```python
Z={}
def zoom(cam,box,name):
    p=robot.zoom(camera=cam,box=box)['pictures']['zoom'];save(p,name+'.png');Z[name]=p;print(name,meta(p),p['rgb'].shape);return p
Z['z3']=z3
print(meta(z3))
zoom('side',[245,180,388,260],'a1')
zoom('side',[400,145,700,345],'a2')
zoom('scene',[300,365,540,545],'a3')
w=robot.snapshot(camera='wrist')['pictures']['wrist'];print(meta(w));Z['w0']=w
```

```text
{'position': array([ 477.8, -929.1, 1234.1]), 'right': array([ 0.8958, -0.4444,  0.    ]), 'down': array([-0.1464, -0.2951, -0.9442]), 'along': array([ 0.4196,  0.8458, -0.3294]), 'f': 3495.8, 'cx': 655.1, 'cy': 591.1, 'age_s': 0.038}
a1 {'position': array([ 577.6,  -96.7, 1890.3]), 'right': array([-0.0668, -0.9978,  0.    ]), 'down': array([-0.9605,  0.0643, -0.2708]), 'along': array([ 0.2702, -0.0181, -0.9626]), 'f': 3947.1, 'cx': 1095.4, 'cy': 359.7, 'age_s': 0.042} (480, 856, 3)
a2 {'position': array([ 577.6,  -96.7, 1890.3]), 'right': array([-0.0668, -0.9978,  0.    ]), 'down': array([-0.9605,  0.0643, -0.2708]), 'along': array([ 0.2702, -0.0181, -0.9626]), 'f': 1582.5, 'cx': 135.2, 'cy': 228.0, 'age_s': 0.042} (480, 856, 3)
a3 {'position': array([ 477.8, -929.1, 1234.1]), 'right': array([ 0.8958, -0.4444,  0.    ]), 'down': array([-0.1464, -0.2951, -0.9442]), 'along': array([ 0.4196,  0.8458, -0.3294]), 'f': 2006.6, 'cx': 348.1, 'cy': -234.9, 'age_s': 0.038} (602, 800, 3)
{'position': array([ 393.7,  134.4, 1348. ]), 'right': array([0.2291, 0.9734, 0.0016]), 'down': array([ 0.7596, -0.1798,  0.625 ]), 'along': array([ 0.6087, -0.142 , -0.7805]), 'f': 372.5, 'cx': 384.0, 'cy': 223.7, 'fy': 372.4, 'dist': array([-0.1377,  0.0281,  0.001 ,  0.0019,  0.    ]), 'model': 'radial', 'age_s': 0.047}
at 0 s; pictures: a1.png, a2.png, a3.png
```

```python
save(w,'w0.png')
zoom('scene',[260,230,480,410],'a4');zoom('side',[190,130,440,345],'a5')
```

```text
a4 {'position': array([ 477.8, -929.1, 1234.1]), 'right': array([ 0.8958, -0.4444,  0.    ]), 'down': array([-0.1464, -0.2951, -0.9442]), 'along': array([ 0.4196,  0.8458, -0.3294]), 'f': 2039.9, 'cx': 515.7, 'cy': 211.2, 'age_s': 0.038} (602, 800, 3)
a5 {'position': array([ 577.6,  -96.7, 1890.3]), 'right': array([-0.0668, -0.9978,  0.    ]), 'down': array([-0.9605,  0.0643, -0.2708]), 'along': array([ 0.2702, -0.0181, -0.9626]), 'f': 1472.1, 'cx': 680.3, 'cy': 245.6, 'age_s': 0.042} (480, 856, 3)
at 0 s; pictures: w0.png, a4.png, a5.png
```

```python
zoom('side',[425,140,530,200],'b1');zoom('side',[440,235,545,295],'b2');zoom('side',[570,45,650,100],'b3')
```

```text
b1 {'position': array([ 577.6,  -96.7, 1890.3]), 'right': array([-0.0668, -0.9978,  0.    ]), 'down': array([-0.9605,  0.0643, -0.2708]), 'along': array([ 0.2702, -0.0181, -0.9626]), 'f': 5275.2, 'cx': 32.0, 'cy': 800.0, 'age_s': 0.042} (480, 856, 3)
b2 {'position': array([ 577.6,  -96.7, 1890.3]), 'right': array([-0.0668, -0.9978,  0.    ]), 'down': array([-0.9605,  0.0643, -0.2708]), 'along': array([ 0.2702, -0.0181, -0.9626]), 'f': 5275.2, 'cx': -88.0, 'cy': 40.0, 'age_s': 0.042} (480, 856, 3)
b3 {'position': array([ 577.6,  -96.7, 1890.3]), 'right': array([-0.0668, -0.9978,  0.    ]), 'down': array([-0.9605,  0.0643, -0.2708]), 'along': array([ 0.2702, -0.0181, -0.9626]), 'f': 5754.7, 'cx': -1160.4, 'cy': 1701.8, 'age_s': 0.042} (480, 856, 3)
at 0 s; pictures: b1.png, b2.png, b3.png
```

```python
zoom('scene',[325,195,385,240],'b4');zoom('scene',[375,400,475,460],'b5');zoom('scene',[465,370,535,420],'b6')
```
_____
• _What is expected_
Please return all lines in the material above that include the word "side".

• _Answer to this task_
zoom('side',[245,180,388,260],'a1')
zoom('side',[400,145,700,345],'a2')
zoom('scene',[260,230,480,410],'a4');zoom('side',[190,130,440,345],'a5')
zoom('side',[425,140,530,200],'b1');zoom('side',[440,235,545,295],'b2');zoom('side',[570,45,650,100],'b3')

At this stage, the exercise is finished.